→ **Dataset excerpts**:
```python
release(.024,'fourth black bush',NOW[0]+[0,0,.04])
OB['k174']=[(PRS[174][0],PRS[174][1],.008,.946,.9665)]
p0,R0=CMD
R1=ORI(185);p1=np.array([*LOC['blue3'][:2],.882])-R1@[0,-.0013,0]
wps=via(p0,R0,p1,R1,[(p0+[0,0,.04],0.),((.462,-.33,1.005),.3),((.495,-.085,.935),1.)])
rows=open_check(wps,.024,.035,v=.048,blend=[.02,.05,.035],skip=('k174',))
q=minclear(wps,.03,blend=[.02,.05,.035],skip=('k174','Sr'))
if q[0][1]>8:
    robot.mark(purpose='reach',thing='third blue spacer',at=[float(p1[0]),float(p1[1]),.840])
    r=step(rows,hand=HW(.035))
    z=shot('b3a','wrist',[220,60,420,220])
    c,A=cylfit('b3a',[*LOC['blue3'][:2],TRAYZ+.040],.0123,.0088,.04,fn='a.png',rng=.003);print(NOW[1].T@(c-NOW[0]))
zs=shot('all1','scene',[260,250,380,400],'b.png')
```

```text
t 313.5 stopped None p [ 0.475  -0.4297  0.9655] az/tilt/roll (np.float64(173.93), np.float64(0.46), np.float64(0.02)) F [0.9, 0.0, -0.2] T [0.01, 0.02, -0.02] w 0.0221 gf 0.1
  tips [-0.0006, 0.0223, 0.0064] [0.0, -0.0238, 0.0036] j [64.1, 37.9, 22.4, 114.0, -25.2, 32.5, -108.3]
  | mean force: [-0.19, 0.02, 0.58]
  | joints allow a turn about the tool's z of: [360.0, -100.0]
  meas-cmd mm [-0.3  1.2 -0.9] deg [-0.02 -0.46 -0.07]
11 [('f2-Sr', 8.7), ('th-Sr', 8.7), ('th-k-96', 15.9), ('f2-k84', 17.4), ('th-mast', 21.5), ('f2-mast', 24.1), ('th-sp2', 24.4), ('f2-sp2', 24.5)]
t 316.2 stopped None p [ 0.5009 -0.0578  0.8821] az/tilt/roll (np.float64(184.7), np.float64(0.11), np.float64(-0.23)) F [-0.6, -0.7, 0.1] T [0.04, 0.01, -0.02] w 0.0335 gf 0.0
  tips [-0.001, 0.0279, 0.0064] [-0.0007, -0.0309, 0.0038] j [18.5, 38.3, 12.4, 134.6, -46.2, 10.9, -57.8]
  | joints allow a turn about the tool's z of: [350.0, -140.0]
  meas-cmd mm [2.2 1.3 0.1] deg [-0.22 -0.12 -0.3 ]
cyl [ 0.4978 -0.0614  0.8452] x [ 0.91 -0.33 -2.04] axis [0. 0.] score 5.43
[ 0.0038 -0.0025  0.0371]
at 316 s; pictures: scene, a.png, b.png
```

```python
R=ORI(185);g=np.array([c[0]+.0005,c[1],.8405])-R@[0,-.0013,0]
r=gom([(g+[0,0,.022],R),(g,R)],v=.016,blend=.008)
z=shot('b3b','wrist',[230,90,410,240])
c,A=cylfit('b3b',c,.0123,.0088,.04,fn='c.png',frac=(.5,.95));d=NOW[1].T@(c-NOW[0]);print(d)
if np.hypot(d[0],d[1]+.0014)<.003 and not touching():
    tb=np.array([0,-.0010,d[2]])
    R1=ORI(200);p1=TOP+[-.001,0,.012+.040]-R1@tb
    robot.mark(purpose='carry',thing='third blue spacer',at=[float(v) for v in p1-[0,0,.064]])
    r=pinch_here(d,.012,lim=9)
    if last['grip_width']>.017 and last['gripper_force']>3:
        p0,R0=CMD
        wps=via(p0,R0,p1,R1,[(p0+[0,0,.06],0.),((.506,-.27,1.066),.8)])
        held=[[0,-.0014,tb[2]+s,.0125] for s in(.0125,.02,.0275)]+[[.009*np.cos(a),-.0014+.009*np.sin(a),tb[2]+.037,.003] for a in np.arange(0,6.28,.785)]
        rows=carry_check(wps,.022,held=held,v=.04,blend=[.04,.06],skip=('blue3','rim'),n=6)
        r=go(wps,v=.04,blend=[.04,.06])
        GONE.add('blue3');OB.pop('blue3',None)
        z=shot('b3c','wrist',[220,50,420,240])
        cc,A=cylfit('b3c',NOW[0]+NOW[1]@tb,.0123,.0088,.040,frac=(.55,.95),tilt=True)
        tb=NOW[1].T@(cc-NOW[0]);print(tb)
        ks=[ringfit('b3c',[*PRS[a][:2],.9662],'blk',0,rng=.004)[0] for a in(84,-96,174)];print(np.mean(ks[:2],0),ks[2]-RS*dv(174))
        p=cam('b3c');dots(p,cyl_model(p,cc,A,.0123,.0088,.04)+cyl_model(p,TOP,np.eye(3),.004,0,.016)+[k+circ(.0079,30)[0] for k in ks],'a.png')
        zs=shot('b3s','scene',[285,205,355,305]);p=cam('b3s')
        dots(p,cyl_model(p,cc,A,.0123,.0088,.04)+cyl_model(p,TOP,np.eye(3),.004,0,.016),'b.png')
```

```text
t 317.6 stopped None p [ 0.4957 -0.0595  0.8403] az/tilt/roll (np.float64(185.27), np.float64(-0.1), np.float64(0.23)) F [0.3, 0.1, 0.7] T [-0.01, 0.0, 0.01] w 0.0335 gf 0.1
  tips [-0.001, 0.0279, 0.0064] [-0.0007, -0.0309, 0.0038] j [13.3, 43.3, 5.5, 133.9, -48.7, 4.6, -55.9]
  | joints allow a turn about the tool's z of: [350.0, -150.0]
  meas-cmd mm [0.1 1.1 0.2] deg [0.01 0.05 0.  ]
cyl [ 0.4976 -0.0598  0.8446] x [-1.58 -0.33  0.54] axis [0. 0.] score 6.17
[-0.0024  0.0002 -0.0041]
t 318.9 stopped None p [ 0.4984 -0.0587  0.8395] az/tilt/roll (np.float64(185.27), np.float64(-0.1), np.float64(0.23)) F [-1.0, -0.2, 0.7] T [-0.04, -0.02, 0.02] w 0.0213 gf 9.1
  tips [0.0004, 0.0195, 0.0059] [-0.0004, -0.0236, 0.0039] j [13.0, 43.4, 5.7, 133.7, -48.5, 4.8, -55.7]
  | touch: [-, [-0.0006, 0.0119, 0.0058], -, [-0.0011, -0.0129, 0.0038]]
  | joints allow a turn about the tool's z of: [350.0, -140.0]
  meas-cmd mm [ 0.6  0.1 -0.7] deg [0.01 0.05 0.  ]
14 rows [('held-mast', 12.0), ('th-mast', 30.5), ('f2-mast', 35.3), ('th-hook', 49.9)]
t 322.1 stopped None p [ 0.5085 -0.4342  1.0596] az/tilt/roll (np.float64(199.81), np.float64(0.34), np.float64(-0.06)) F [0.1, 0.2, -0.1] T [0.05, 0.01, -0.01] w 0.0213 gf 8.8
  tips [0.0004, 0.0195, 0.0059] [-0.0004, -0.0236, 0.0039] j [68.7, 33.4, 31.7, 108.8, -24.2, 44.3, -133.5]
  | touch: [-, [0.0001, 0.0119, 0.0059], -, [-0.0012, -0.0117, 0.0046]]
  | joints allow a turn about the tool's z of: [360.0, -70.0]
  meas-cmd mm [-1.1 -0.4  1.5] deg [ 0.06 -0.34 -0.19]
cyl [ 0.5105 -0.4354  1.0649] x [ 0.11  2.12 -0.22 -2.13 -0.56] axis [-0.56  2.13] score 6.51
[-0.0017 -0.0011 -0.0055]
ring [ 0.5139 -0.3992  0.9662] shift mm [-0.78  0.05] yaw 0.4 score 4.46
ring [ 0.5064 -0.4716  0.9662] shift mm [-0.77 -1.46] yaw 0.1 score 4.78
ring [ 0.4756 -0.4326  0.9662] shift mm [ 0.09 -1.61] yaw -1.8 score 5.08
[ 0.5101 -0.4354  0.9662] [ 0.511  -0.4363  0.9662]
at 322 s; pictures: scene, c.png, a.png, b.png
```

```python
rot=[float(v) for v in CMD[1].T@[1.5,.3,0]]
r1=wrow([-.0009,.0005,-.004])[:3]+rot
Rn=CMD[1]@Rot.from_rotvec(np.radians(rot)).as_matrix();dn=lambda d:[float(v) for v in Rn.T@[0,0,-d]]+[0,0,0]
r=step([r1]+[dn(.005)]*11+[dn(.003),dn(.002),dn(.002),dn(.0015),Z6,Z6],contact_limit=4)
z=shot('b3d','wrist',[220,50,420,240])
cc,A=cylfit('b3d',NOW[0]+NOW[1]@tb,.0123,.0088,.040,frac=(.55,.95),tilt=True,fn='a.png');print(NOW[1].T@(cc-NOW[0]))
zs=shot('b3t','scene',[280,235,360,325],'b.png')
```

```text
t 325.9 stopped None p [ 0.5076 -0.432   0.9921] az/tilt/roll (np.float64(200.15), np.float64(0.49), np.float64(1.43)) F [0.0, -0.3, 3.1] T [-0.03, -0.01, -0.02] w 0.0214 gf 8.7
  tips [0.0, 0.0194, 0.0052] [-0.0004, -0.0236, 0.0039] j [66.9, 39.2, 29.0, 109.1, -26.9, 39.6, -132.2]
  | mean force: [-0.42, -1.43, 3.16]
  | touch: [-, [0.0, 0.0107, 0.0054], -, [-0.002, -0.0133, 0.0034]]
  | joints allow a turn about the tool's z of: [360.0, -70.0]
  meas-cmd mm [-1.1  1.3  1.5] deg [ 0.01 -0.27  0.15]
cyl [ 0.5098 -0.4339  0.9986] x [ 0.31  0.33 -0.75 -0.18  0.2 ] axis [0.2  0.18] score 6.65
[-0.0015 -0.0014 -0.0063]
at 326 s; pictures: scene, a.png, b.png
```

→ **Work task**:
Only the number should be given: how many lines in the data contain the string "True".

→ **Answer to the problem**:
2